Tuesday, December 24th, 2013...7:02 pm
Hamming it up this Christmas
Boy this year has been busy! The second half of the year was filled with a crazy boatload of activity and drama, culminating in my siamese cat, Rufus, being hospitalised on Sunday for an emergency procedure due to a kidney stone-induced blockage and infection! But, I’m super pleased and relieved to report that he’s recovering well and has been discharged to come home with us for Christmas.
This year, a bunch of the usual Christmas orphans who usually come over for Christmas dinner at ours are away for the holiday season. In particular, E, the usual provider of Christmas Ham, is off galivanting in California, so for the first time in ages it has fallen to me to roast and glaze the ham. And since this is one of the few dishes that can be completely cooked in advance, I thought I’d take the opportunity to blog a Christmas recipe before Christmas, for once.
I looked around online and – in my usual fashion – cobbled together a recipe of sorts from a few sources, but it’s mostly based on this one Gordon Ramsay. So, if any of you are panicking and looking around for help, hopefully this post comes just in time for your Christmas lunches and dinners.
Because we’ve only got a small dinner party of 6 this year, I didn’t bother buying an entire bone-in gammon, and made do with a 2kg boneless ham. If you’ve got an entire leg to contend with, just scale the ingredients up accordingly (double or triple it, using the weight of your gammon as the base).

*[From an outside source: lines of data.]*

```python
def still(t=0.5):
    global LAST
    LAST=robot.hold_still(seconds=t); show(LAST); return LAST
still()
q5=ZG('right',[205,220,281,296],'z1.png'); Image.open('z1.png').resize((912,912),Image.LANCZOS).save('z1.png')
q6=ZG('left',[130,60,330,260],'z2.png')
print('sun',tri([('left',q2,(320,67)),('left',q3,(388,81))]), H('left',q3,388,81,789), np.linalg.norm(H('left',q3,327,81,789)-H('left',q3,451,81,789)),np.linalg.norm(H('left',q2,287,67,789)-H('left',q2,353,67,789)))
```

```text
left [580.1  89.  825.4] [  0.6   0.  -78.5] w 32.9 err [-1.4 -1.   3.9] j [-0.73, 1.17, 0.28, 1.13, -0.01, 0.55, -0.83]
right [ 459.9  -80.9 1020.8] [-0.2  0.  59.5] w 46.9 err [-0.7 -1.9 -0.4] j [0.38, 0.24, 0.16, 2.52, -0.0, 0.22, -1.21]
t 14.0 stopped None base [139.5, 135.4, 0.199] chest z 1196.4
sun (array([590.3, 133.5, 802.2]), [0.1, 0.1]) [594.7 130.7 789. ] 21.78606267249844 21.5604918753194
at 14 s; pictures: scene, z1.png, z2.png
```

You’ll probably need to tag on an extra 20 minutes or so of roasting time as well, but otherwise everything else will scale quite easily.

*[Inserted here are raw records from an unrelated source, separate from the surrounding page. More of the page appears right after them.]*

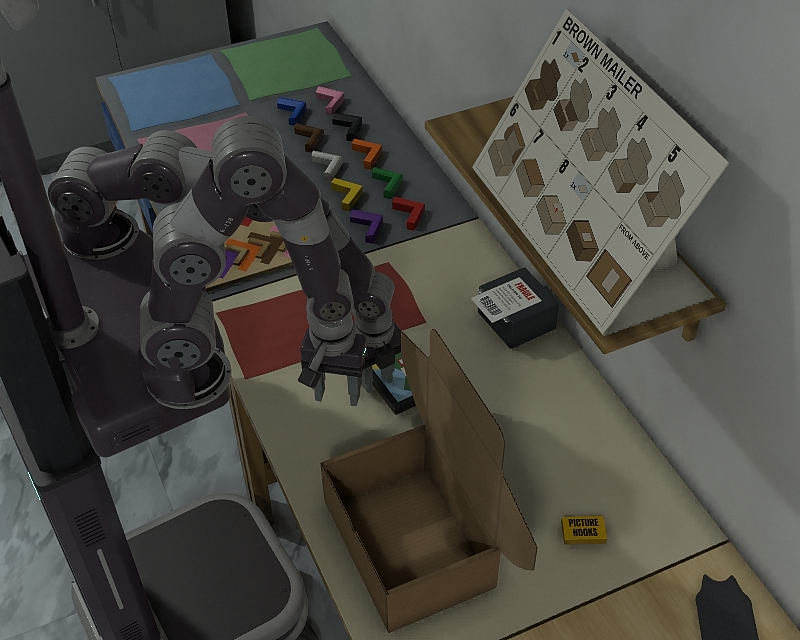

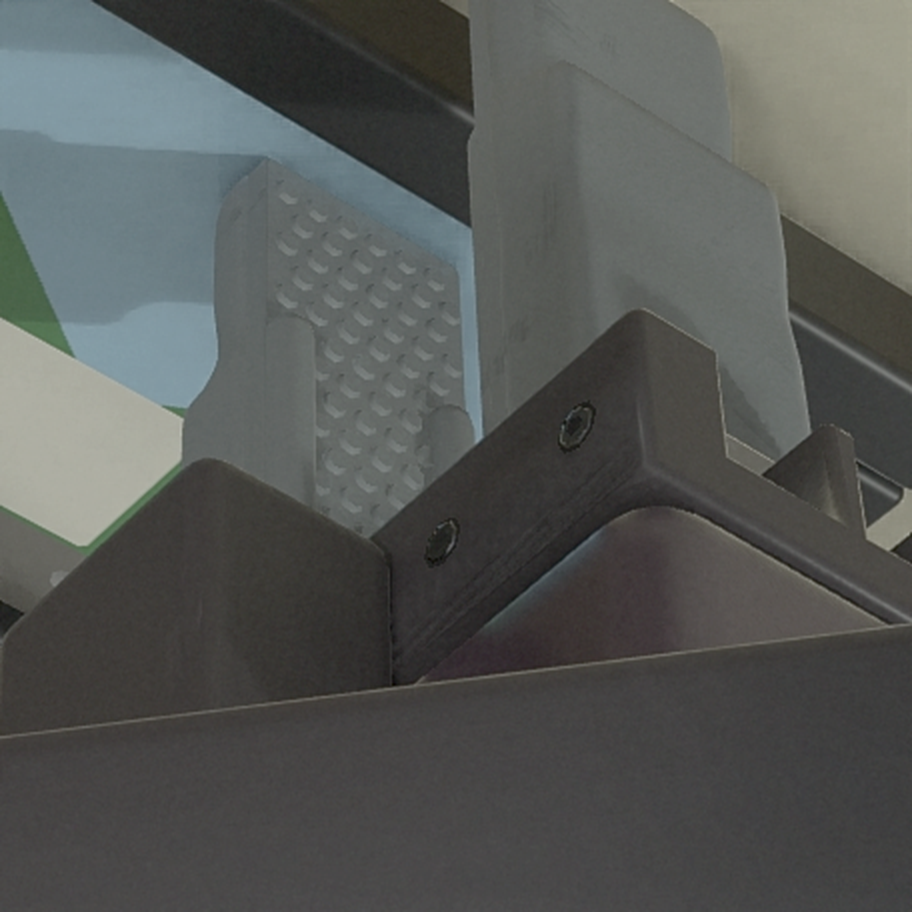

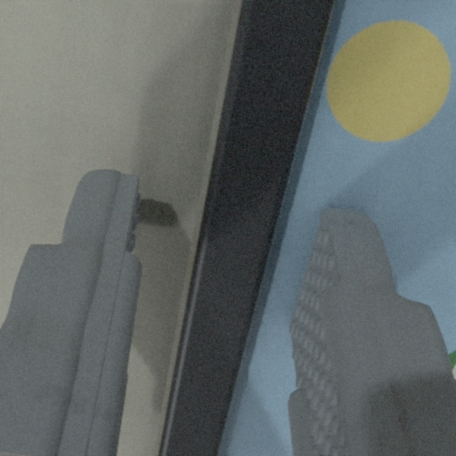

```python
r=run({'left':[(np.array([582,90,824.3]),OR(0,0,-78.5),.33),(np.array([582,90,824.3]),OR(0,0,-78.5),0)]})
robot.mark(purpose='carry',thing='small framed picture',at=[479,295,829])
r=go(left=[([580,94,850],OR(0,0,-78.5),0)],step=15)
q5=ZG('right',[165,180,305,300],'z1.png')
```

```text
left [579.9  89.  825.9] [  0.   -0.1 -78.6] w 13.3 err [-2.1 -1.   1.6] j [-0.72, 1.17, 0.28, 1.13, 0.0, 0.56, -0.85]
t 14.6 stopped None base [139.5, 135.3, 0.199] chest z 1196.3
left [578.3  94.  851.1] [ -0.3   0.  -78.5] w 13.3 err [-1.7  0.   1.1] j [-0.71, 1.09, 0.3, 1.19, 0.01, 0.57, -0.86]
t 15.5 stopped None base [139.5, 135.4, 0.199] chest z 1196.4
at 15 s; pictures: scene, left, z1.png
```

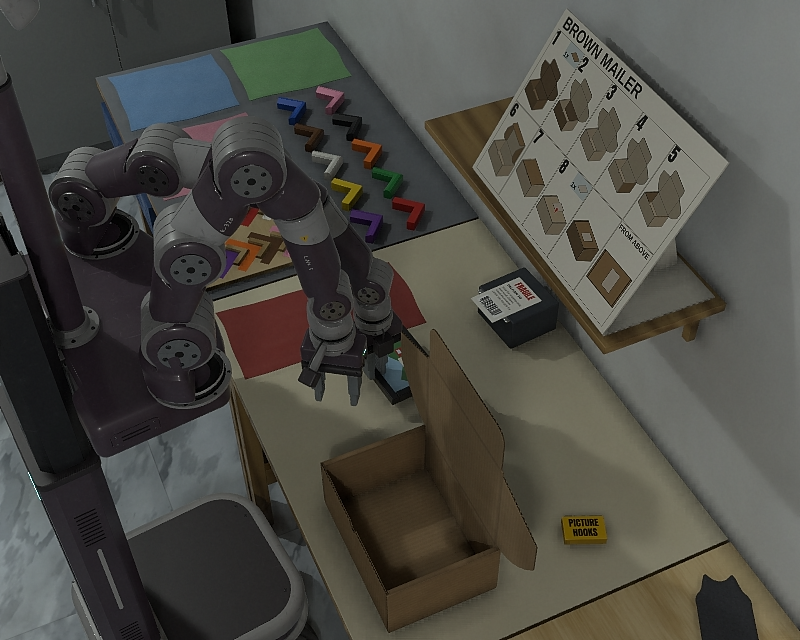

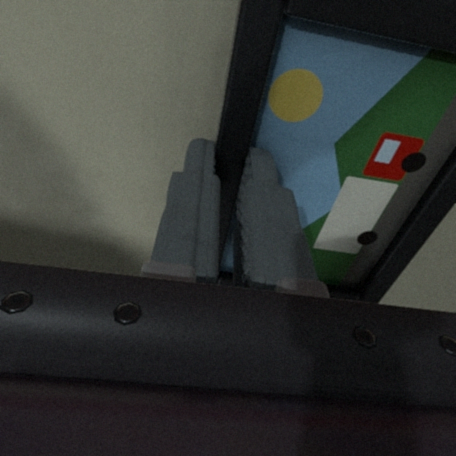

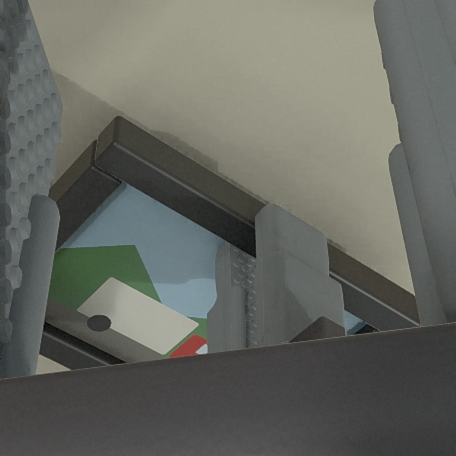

Anyway, here’s wishing you lot a delightfully happy Christmas, may you all be surrounded by loved ones and laughter this festive season and all through the new year. :)
Marmalade-Maple-Mustard Glazed Ham
2kg smoked boneless ham, skin on
1L orange juice
1 cinnamon stick
2 tbsp black peppercorns
4 bay leaves
3-4 coriander or parsley stems (optional)
about 3 tbsp cloves
100ml maple syrup
3 tbsp yuzu (or any other) marmalade
2 tbsp whole grain mustard
2 tbsp soy sauce
1 tbsp cayenne pepper
1/8 tsp salt
Place the ham in a snug fitting pot, pour in the orange juice, and add the cinnamon stick, peppercorns and bay leaves. Top up with enough water to submerge the ham. Bring to a boil over high heat, turn the heat down to medium-low and simmer for 1.5h. I didn’t bother topping up the liquid as it cooked down and just kept rotating the ham every 15 min or so, but if you find it unwieldy to flip the ham around, just top it up with water to ensure that the ham is submerged at all times.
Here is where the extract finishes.